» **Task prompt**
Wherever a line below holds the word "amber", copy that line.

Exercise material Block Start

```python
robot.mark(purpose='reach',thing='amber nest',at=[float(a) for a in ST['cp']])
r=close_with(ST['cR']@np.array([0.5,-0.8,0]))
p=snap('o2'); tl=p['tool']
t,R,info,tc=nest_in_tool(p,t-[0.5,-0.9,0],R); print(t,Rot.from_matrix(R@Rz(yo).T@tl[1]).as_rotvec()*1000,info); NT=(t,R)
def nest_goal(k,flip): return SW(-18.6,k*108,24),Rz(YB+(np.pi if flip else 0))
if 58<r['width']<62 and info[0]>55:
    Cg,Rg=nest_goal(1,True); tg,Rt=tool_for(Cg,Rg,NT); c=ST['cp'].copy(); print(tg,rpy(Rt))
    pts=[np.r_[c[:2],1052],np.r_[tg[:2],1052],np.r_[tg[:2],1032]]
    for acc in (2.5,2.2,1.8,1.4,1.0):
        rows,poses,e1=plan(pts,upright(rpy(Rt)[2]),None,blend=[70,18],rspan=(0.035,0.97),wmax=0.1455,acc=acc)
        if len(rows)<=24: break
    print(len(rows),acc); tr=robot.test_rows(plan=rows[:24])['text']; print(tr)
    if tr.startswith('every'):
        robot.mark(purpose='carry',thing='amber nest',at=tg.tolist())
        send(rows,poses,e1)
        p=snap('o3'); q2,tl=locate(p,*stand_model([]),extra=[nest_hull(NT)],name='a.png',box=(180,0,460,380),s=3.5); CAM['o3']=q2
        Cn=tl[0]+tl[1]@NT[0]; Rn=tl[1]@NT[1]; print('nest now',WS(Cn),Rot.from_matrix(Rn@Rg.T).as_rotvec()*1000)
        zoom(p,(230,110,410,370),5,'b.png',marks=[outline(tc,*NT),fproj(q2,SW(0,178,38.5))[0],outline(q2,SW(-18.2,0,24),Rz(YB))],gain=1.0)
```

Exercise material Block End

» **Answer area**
robot.mark(purpose='reach',thing='amber nest',at=[float(a) for a in ST['cp']])
        robot.mark(purpose='carry',thing='amber nest',at=tg.tolist())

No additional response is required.